Stan, let me help answer your question. Lunation 1114 started on Friday at 19:44 UT. The two waxing crescent observations (40 h, 48 h) should have been made before Sunday, 11:44 UT and 19:44 UT, respectively. The Old/New observation (72 h) should have been be made before Monday, 19:44 UT.

I am not sure of your time zone, but I am guessing "continental USA", so your observation would not qualify for either of the "waxing" objectives (not sure why AL has two!) but it would qualify for the "old/new" objective, IF you saw earthshine (which you said you did).

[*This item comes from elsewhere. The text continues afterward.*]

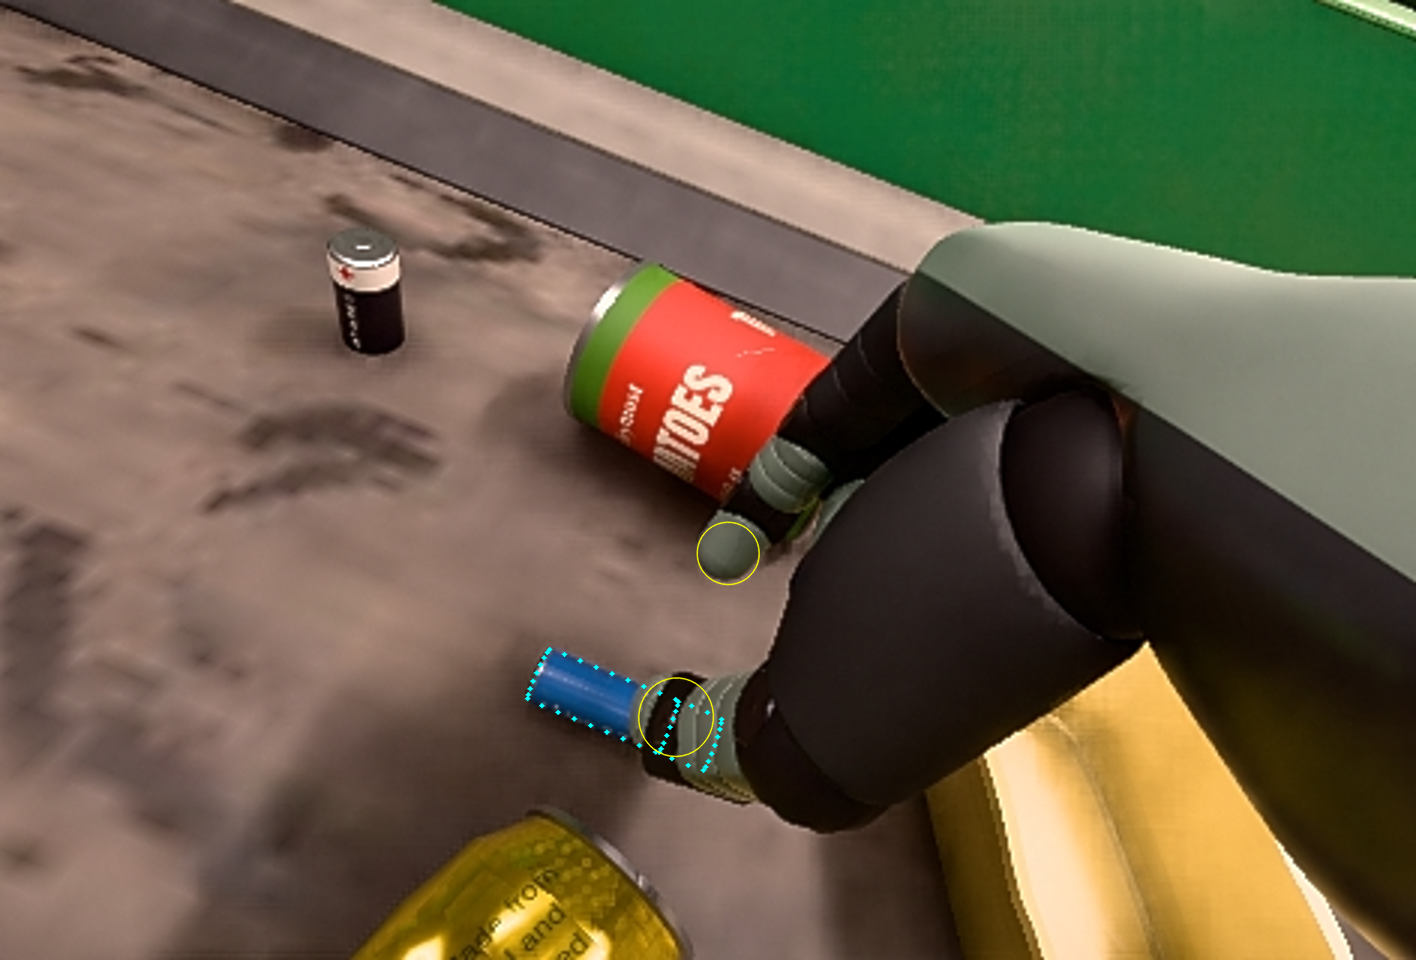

The problem with seeing earthshine soon after New Moon is that the sky may not get dark enough until after moonset, but I do think it would be possible in some circumstances to snag a waxing crescent observation and an earthshine observation at the same time.

Myself, I observed an photographed a waning crescent on Thursday as it rose here (Nova Scotia) about 33 h before the end of the lunation, hoping to capture it with Venus, but the clouds foiled me (again). Perhaps I will post that photo.

clear skies

Dave


Thanks Dave. It's still a little bit confusing.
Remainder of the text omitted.